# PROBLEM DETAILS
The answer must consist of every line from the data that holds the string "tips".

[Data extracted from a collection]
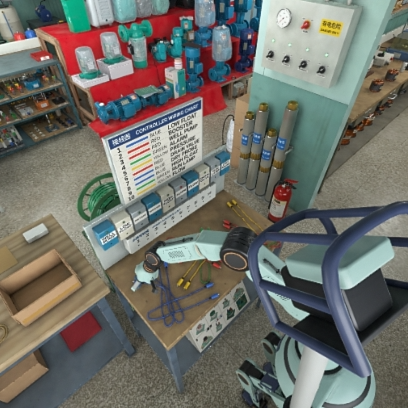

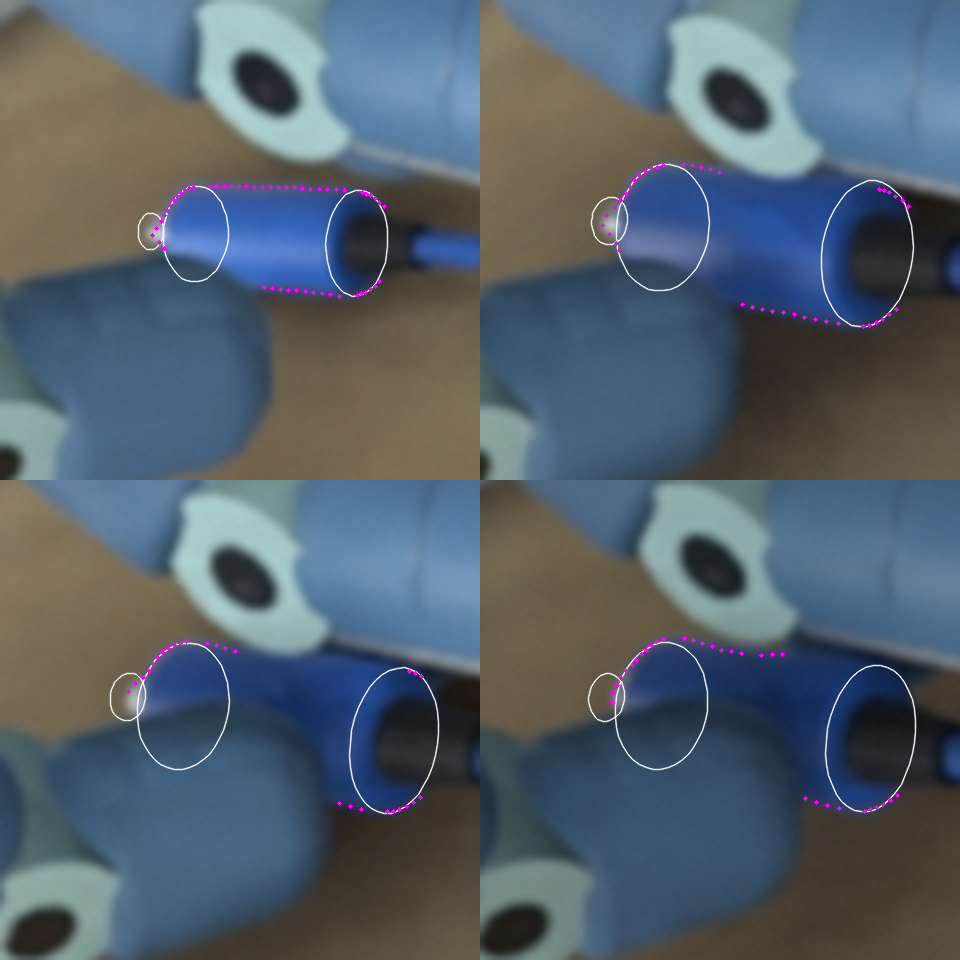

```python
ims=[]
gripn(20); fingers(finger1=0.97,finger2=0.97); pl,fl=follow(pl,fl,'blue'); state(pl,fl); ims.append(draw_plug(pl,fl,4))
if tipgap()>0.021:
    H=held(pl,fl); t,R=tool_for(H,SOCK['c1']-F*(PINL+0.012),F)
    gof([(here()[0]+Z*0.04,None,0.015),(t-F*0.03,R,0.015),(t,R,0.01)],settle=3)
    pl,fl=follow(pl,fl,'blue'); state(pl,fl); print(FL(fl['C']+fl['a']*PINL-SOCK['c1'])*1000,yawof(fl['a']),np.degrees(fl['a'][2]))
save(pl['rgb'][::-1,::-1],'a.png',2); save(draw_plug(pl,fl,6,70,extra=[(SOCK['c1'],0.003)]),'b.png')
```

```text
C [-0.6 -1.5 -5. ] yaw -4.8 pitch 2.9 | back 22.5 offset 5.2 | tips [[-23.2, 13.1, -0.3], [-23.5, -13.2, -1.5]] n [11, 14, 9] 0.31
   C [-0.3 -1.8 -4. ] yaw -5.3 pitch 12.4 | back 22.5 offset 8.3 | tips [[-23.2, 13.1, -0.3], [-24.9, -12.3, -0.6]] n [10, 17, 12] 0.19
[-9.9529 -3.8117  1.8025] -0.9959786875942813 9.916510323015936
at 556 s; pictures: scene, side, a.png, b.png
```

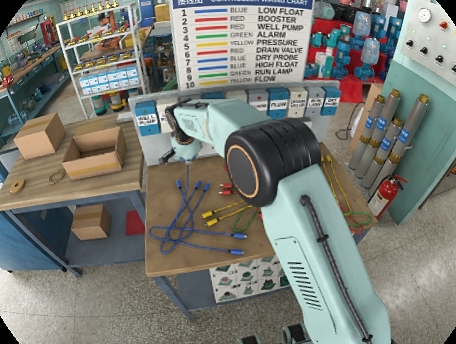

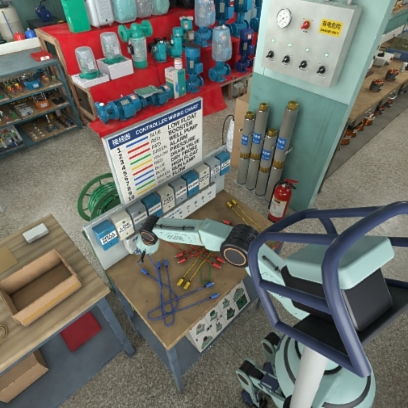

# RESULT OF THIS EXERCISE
C [-0.6 -1.5 -5. ] yaw -4.8 pitch 2.9 | back 22.5 offset 5.2 | tips [[-23.2, 13.1, -0.3], [-23.5, -13.2, -1.5]] n [11, 14, 9] 0.31
   C [-0.3 -1.8 -4. ] yaw -5.3 pitch 12.4 | back 22.5 offset 8.3 | tips [[-23.2, 13.1, -0.3], [-24.9, -12.3, -0.6]] n [10, 17, 12] 0.19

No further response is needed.